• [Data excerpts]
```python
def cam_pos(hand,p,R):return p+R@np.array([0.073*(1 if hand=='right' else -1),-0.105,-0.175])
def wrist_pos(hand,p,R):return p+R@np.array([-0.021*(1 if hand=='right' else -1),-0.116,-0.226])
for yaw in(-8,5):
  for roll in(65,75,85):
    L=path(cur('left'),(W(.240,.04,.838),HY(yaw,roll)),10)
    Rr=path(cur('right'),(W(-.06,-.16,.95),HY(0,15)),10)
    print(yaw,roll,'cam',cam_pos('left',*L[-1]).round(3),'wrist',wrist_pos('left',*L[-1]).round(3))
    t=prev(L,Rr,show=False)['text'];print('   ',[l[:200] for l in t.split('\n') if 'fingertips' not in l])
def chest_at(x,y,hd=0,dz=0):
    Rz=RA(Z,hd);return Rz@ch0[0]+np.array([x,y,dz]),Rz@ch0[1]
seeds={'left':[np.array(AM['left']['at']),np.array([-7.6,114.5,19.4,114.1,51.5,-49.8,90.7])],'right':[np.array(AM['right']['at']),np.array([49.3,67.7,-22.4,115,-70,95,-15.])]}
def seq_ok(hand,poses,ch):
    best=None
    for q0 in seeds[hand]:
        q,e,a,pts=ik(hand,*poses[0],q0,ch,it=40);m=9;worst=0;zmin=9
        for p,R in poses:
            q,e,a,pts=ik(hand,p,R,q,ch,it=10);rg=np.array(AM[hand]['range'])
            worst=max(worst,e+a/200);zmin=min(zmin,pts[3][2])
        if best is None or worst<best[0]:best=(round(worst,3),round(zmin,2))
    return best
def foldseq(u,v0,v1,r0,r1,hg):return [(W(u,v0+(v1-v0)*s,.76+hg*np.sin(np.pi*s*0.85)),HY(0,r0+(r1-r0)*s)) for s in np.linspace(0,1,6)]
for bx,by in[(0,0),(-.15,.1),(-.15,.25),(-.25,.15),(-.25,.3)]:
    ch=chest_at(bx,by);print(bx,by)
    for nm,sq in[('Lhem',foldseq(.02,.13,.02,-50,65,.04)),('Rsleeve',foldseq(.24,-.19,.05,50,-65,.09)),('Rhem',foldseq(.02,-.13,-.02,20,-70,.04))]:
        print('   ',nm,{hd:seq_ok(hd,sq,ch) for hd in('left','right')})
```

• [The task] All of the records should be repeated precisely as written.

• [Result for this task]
```python
def cam_pos(hand,p,R):return p+R@np.array([0.073*(1 if hand=='right' else -1),-0.105,-0.175])
def wrist_pos(hand,p,R):return p+R@np.array([-0.021*(1 if hand=='right' else -1),-0.116,-0.226])
for yaw in(-8,5):
  for roll in(65,75,85):
    L=path(cur('left'),(W(.240,.04,.838),HY(yaw,roll)),10)
    Rr=path(cur('right'),(W(-.06,-.16,.95),HY(0,15)),10)
    print(yaw,roll,'cam',cam_pos('left',*L[-1]).round(3),'wrist',wrist_pos('left',*L[-1]).round(3))
    t=prev(L,Rr,show=False)['text'];print('   ',[l[:200] for l in t.split('\n') if 'fingertips' not in l])
def chest_at(x,y,hd=0,dz=0):
    Rz=RA(Z,hd);return Rz@ch0[0]+np.array([x,y,dz]),Rz@ch0[1]
seeds={'left':[np.array(AM['left']['at']),np.array([-7.6,114.5,19.4,114.1,51.5,-49.8,90.7])],'right':[np.array(AM['right']['at']),np.array([49.3,67.7,-22.4,115,-70,95,-15.])]}
def seq_ok(hand,poses,ch):
    best=None
    for q0 in seeds[hand]:
        q,e,a,pts=ik(hand,*poses[0],q0,ch,it=40);m=9;worst=0;zmin=9
        for p,R in poses:
            q,e,a,pts=ik(hand,p,R,q,ch,it=10);rg=np.array(AM[hand]['range'])
            worst=max(worst,e+a/200);zmin=min(zmin,pts[3][2])
        if best is None or worst<best[0]:best=(round(worst,3),round(zmin,2))
    return best
def foldseq(u,v0,v1,r0,r1,hg):return [(W(u,v0+(v1-v0)*s,.76+hg*np.sin(np.pi*s*0.85)),HY(0,r0+(r1-r0)*s)) for s in np.linspace(0,1,6)]
for bx,by in[(0,0),(-.15,.1),(-.15,.25),(-.25,.15),(-.25,.3)]:
    ch=chest_at(bx,by);print(bx,by)
    for nm,sq in[('Lhem',foldseq(.02,.13,.02,-50,65,.04)),('Rsleeve',foldseq(.24,-.19,.05,50,-65,.09)),('Rhem',foldseq(.02,-.13,-.02,20,-70,.04))]:
        print('   ',nm,{hd:seq_ok(hd,sq,ch) for hd in('left','right')})
```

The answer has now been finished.